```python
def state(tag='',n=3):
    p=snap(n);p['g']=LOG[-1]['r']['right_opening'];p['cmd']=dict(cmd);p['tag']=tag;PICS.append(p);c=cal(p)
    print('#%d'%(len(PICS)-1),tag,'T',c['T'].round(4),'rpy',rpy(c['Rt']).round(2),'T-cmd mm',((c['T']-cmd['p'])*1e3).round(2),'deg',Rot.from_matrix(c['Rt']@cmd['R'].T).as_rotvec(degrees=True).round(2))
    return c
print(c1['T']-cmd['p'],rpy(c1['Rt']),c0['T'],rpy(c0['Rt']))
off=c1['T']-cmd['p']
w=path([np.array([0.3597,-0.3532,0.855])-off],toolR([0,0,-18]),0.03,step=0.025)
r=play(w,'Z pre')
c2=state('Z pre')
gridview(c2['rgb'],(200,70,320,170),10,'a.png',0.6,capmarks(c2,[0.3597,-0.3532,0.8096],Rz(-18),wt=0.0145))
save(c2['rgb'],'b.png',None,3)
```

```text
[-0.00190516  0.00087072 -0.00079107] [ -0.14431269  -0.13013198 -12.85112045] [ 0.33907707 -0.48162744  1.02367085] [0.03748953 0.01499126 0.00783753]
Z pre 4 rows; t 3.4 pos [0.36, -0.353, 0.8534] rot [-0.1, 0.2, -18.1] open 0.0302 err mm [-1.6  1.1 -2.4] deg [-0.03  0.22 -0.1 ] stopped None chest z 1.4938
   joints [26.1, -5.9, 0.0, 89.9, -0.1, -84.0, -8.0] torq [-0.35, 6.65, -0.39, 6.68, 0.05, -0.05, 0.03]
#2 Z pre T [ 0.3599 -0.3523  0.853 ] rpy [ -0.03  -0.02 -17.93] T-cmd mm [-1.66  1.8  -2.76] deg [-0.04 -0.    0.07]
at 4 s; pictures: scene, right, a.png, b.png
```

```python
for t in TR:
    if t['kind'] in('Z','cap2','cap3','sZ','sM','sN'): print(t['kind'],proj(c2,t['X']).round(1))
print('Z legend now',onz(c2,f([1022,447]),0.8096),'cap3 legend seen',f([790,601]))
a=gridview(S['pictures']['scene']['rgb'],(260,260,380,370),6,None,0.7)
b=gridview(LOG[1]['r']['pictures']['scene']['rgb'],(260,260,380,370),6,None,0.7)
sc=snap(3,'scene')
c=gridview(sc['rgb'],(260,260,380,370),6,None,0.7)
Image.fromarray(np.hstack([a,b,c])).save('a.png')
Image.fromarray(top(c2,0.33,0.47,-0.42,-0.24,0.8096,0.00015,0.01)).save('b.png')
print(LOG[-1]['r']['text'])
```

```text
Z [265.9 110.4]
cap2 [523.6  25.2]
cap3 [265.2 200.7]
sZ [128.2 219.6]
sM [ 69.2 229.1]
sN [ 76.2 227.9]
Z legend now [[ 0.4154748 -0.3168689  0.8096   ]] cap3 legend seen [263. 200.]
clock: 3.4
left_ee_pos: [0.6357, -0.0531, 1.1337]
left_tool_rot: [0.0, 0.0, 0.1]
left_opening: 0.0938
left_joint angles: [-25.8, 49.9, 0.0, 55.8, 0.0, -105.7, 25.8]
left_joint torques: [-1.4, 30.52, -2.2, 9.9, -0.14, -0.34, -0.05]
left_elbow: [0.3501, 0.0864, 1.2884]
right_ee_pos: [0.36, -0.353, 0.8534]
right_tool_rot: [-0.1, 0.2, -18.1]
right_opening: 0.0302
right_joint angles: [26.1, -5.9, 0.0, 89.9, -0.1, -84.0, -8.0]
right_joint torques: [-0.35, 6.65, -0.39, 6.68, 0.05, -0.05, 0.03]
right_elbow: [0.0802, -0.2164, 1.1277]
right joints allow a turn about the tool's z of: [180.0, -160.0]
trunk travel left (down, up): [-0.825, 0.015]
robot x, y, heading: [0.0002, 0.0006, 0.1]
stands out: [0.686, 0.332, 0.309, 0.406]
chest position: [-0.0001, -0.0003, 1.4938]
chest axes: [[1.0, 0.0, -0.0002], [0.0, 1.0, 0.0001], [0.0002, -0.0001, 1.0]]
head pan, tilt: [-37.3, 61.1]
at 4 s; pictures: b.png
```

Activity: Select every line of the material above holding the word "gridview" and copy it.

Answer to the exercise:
gridview(c2['rgb'],(200,70,320,170),10,'a.png',0.6,capmarks(c2,[0.3597,-0.3532,0.8096],Rz(-18),wt=0.0145))
a=gridview(S['pictures']['scene']['rgb'],(260,260,380,370),6,None,0.7)
b=gridview(LOG[1]['r']['pictures']['scene']['rgb'],(260,260,380,370),6,None,0.7)
c=gridview(sc['rgb'],(260,260,380,370),6,None,0.7)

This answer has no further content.